Sunday, 6 September 2009

Perfect spring day



Today I believe summer really is coming. I'm not going to get too excited about it because I know what a witch Lady Spring is. She lures you into tossing aside your winter woolies then hits you with a wintery blast. Just because she has been around for two glorious days without a cloud in the sky doesn't mean she is ready to roll over and make way for summer just yet.

But while she was in a good mood I got out into the garden, did a heap of weeding and mowed the lawn (for the first time in months, the ground has been too wet to get the mower over it).



I'm bitterly disappointed with my spring flowers this year. The first have just started to appear but where are the rest of them? Oh, alright, I know that when my granddaughters helped me plant out the bulbs a lot went in the ground upside down but they have had time to go to the other side of the world and come back again by now.

On the bright side the two little Japanese Maples that I thought were dead and gone are springing back to life. Love it when that happens! Especially as I lost so many of my treasured plants to old Jack Frost this year. I will be more careful about what I replace them with now I know that we get much heavier frosts here than in most places in the north.

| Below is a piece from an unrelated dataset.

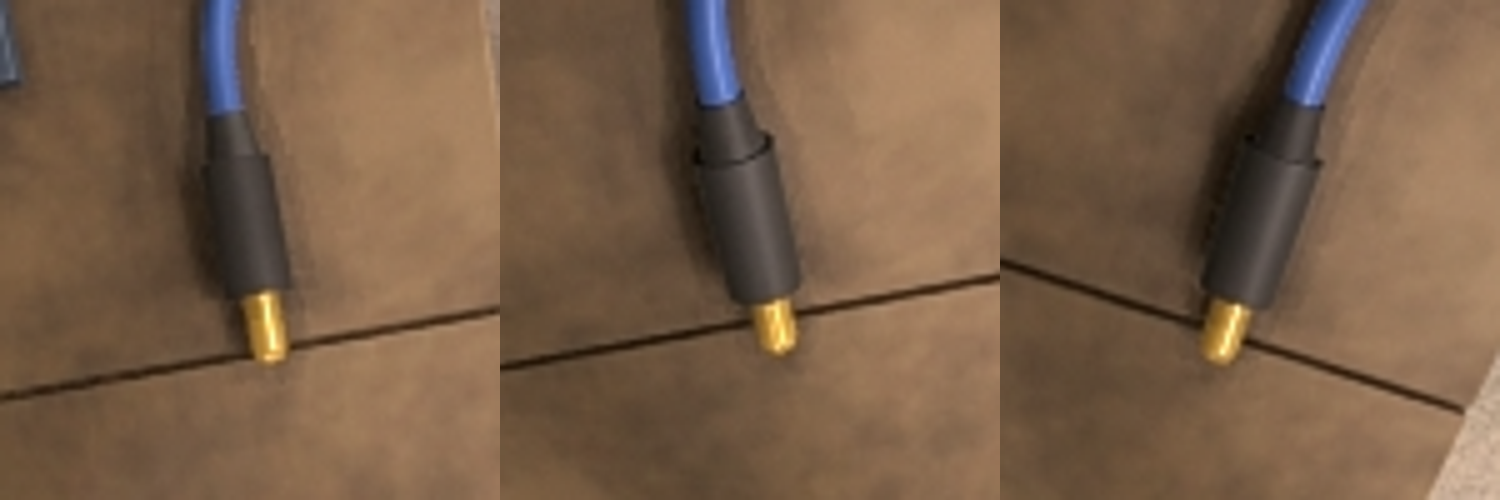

It's Fathers Day here today and I'm still not used to not having a dad, although this is my third father-less year. Last night in the early hours of the morning I was listening to Talk Back on the radio, where the discussion was about fathers. I was gripped with such a sense of loss that I got up and sent an email to the Talk Back host telling him about my father and his favourite songs, knowing he would play one. I was barely back in bed when he read out my email and played "Danny Boy" as sung by a young Kiwi with a glorious voice, Hayley Westenra, as nice a rendition as I've ever heard. It's not like me to indulge in self pity but I allowed a few fat tears to roll down my cheeks before telling myself to get a grip, I'd had a father for 62 years of my life, what more did I want?

And now I'm off for a walk around the farm in search of the aged and weathered.

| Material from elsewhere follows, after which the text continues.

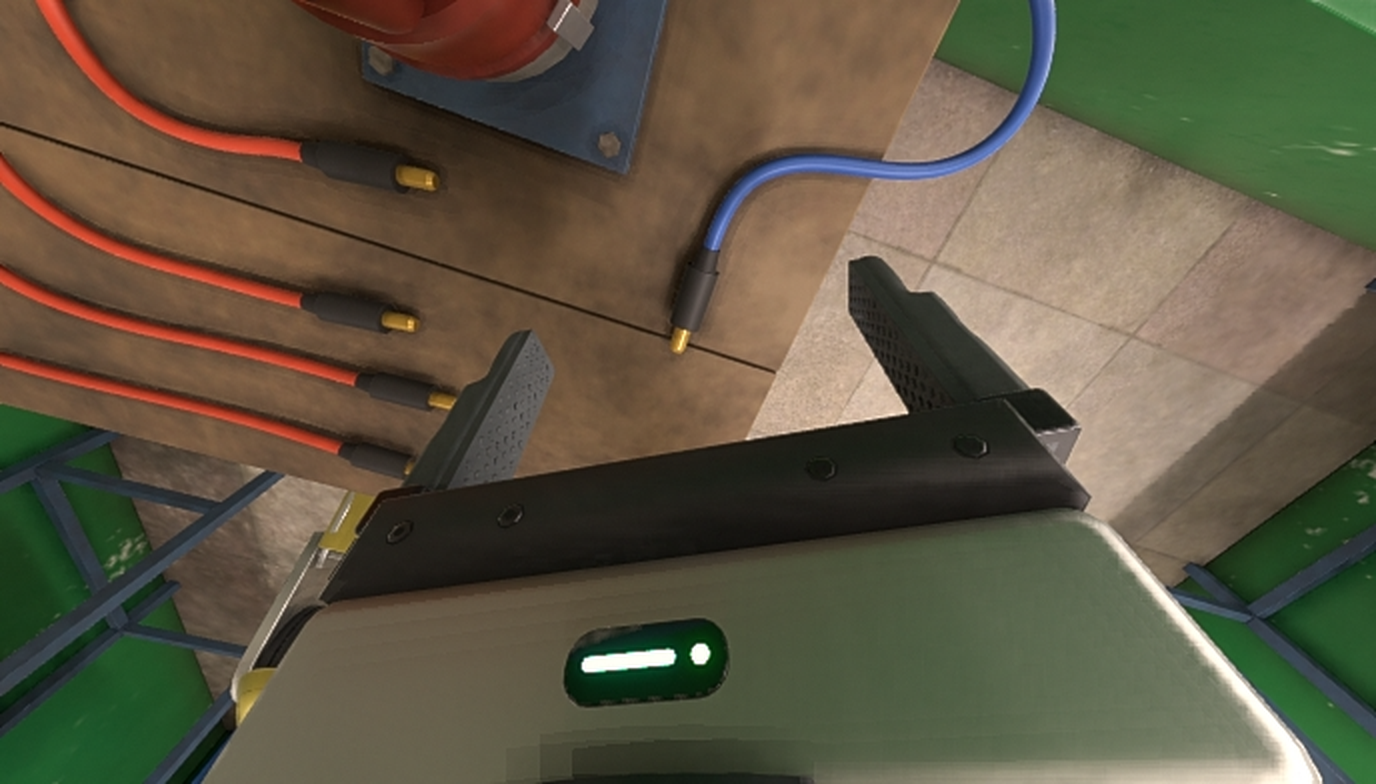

Happy Fathers Day to fathers everywhere.

2 comments:

  1. I've just had an email from friends who are orchardists in Hawkes Bay and they are having a terrible time with the heavy frosts: the fires are lit, the fans are on and the choppers are out.

    Oddly enough after Brahms' German Requiem this morning I played Hayley Westenra's Odyssey CD. But neither that nor Pure have Danny Boy on it. I do have Joseph Locke singing it though.

    I never really had much to do with Father's Day because it was a commercially inspired day. Nor did my children. As soon as my Dad died it suddenly became significant and I am constantly reminded on that day how much I miss him. It's a funny old world as my older son used to say.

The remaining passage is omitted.